Food hygiene in restaurants and fast-foods are one of the most important critical issues in the society. Using from low quality raw materials, cooking of foods more than daily requirement and their storage in unsuitable conditions and finally lack in the observation of proper hygiene in cooking of foods are the main factors causing enhancement of microbial spoilage and growth of dangerous food-borne pathogens in foods (Isara and Isah, 2009). Among all pathogenic agents causing food-borne diseases and food poisoning, Escherichia coli (E. coli) strains had a significant importance (Momtaz et al. 2012; Momtaz et al. 2013). is a gram-negative, non-sporulating, flagellated, rod-shaped and facultative anaerobic bacterium which belongs to Enterobacteriaceae family. Shiga (vero) toxin (Stx)-producing E. coli (STEC) is a subdivision of an important pathogenic group of this bacterium named enterohemorrhagic E. coli (EHEC) (Momtaz et al. 2012; Momtaz et al. 2013; Dehkordi et al. 2014). STEC strains are responsible for intensive clinical syndromes like lethal hemolytic uremic syndrome (HUS), bloody and non-bloody diarrhea, thrombotic thrombocytopenic purpura (TTP) and hemorrhagic colitis (HC) (Momtaz et al. 2012; Momtaz et al. 2013; Dehkordi et al. 2014 and Ranjbar et al. 2017).

High levels of resistance in STEC strains is another important factor which increase the pathogenicity of bacteria. Unfortunately, STEC strains recovered from food stuffs and also cases of diarrhea and food poisoning harbored the high levels of resistance against commonly used groups of antibiotics including quinolones, aminoglycosides, macrolides, cephalosporins, sulfonamides, fluoroquinolones and tetracycline (Momtaz et al. 2013b; Momtaz et al. 2013c; Stewardson et al. 2014; Amézquita-López et al. 2016). In the other hands, STEC strains of food poisoning show a high incidence of resistance (85-100%) against commonly used antimicrobial agents (Momtaz et al. 2013b; Momtaz et al. 2013c; Stewardson et al. 2014; Amézquita-López et al. 2016).

Materials and Methods

The study was approved by the Ethical Committee of Islamic Azad University, Shahrekjord Branch (Consent Ref Number IAU 2053). Verification of this research project and the licenses related to sampling process were approved by the Prof. EbrahimRahimi (Approval Ref Number Food-Hygiene 95 2020). From September 2013 to September 2014, a total of 720 various types of ready-to-eat foods including sausage (n=70), salami (n=70), hamburger (n=60), roast mouthful (n=60), traditional dressing (n=65),traditional salad (n=60), traditional candy (n=60), traditional ice-cream (n=60), barbecue (n=70), soup (n=75) and spices (n=70) were randomly collected from various restaurant in the Isfahan province, Iran. Samples were immediately transferred to laboratory in cooler with ice-packs.

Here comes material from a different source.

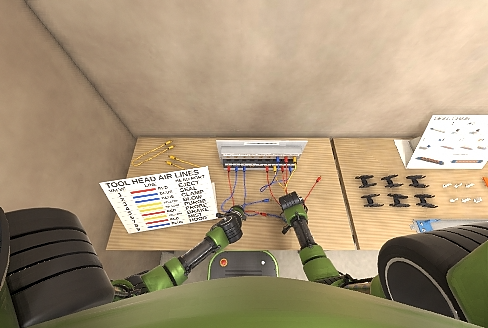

Totally, 10-g of crushed food samples were homogenized for 2 min in 90 ml of Peptone Water (PW, Merck, Germany). Then the samples were cultured on 5% sheep blood and MacConkey agar (Merck, Germany) and incubated for 18 to 24 h at 37 oC. Colonies with the typical color and appearance of E. coli were picked and streaked again on blood agar plates and re-streaked on EMB agar (Merck, Germany). All plates were further incubated for 24 h at 37 oC. The green metallic sheen colonies were considered as E. coli. The presumptive colonies were biochemically tested for growth on triple sugar iron agar (TSI) and lysine iron agar (LIA), oxidative/fermentative degradation of glucose, citrate utilization, urease production, indol fermentation, tryptophan degradation, glucose degradation (methyl red test) and motility. Bacterial strains were sub-cultured overnight in Luria-Bertani broth (Merck, Germany) and further incubated for 48 h at 37 oC. Genomic DNA was extracted from bacterial colonies using the DNA extraction kit (Fermentas, Germany) according to manufacturer’s instruction. Bacterial colonies were further confirmed using the 16S rRNA-based Polymerase Chain Reaction (PCR) (Woo et al. 2001) Set of primers used for this purpose are Forward: 5’-AGTTTGATCCTGGCTCAG-3’ and Reverse: 5’-AGGCCCGGGAACGTATTCAC-3’ (1343 bp). Prevalence of STEC strains was determined according to the method described by SafarpoorDehkordi et al. (2014) and Momtaz et al. (2013a).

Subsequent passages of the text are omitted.